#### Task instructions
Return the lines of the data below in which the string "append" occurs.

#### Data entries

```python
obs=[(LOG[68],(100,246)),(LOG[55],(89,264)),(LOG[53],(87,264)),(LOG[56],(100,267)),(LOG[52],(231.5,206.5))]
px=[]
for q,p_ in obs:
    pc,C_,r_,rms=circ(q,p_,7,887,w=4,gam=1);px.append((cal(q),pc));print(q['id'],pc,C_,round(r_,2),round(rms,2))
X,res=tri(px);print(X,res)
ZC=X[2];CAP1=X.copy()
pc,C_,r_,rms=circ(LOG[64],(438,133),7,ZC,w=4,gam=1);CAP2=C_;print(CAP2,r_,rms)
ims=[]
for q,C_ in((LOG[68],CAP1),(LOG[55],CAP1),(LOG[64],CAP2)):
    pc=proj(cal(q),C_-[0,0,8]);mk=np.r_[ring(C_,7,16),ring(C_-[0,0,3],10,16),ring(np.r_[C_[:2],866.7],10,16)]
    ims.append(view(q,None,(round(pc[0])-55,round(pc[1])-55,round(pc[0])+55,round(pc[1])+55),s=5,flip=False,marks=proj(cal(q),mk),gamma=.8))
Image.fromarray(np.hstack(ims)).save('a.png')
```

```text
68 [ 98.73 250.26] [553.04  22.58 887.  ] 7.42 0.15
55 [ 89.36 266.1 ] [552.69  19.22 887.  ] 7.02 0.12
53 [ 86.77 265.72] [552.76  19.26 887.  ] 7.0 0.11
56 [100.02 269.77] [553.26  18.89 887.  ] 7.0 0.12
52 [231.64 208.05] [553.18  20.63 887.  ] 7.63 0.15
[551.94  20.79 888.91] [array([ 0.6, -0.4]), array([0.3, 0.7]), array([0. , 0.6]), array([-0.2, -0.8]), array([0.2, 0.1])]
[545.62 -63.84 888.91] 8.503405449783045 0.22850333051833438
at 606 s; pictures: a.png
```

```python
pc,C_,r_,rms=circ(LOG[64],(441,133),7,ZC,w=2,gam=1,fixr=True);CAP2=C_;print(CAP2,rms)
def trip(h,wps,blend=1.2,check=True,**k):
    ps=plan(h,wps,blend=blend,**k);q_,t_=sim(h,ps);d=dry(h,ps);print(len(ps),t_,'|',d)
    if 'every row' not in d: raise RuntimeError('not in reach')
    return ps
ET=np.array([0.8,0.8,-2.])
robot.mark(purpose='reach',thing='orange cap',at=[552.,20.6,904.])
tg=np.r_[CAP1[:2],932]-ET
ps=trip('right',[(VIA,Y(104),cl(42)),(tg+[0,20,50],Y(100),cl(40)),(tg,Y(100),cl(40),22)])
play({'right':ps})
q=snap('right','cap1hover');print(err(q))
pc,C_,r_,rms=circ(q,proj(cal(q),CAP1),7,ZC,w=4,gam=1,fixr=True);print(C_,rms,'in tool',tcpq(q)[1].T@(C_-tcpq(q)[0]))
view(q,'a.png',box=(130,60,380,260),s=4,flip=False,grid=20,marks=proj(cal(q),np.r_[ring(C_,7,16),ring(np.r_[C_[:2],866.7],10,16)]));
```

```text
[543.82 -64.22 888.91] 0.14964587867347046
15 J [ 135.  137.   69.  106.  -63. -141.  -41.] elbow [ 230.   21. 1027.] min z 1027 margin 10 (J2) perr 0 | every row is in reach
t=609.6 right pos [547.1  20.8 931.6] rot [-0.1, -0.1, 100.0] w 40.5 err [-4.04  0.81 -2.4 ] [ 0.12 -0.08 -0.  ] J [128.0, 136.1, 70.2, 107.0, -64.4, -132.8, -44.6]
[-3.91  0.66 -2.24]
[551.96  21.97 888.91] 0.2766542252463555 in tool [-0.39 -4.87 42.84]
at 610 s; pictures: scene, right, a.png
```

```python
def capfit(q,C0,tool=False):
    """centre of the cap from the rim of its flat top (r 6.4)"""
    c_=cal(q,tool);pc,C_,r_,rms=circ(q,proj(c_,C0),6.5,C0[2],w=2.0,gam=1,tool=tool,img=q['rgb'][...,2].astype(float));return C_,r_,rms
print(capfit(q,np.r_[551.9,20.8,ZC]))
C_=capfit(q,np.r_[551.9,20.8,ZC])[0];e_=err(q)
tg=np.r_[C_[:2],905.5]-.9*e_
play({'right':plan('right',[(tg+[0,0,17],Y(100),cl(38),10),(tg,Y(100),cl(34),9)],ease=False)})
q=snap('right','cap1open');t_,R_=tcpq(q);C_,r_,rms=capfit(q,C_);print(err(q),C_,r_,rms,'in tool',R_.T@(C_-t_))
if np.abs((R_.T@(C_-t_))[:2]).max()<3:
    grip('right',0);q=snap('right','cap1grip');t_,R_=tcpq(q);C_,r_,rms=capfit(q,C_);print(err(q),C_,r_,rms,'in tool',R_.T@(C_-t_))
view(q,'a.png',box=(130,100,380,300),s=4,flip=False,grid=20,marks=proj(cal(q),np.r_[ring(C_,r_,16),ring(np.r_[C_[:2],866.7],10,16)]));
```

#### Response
    pc,C_,r_,rms=circ(q,p_,7,887,w=4,gam=1);px.append((cal(q),pc));print(q['id'],pc,C_,round(r_,2),round(rms,2))
    ims.append(view(q,None,(round(pc[0])-55,round(pc[1])-55,round(pc[0])+55,round(pc[1])+55),s=5,flip=False,marks=proj(cal(q),mk),gamma=.8))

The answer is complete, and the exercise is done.